No structures, which would induce subepithelial opacity, were observed throughout this wound healing period.


Several experimental studies have evaluated portions of the corneal wound healing after LASIK. Amm et al7 examined the clinical and histological differences between photorefractive keratectomy (PRK) and LASIK in rabbits. They reported that LASIK ensured quick wound healing with minimal tissue proliferation which is in contrast with the anterior stromal disorganisation after PRK. Perez-Santoja et al 9 examined immunoreactivity for the extradomain A cellular fibronectin and tenascin. Their results showed activated keratocytes were no longer identified at the wound margin 2.5 and 5 months after LASIK. However, fibronectin and tenascin immunoreactivities could still be observed.

Based on the present data combined with these previous reports on the biological response of the cornea after LASIK, the inflammatory reaction is slight and the healing reaction is weak. Such characteristics of the biological response of the cornea after LASIK are considered to have merits and demerits—that is, the cornea after LASIK is stable in terms of the refractive changes because the inflammatory and wound healing reaction are weak, and there is no subepithelial haze because epithelial cells and keratocytes on the optical axis are not activated. On the other hand, as observed in this study, the wound healing was delayed with LASIK, particularly in the interface area. A disorganised extracellular matrix was deposited along the lamellar incision even 9 months after LASIK suggesting that wound healing process might be sustained for longer periods than expected. It should be emphasised that the integrity or structural strength of the wound may not be completely restored at that time. Such drawbacks of LASIK have not been pointed out in previous reports. Thus, additional questions on the drawbacks of LASIK must be answered.

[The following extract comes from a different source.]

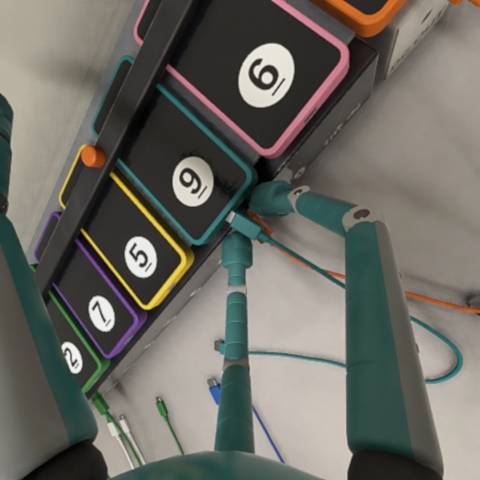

With regard to epithelial ingrowth, Helena et al12 presented four eyes (three cases) of epithelial ingrowth within the lamellar interface after LASIK. All of them developed an interface opacity at the epithelial ingrowth portion. Unfortunately, the authors did not perform histological studies so the components of the scar tissue were not determined. In our present study, staining of type IV collagen was not seen in the ordinary interface area, but type IV collagen was positive around the epithelium in the area where the epithelial ingrowth occurred. This is an interesting phenomenon and has not been described before. This suggests that the deposition of the basement membrane components is accountable for the haze produced on the interface by the epithelial ingrowth.

In summary, these results indicated that the wound healing process after LASIK is not associated with inflammation and is slow and not completed even 9 months after the surgery. Interspecies differences may exist in the wound healing response so we must use caution in extrapolating these data to human cases.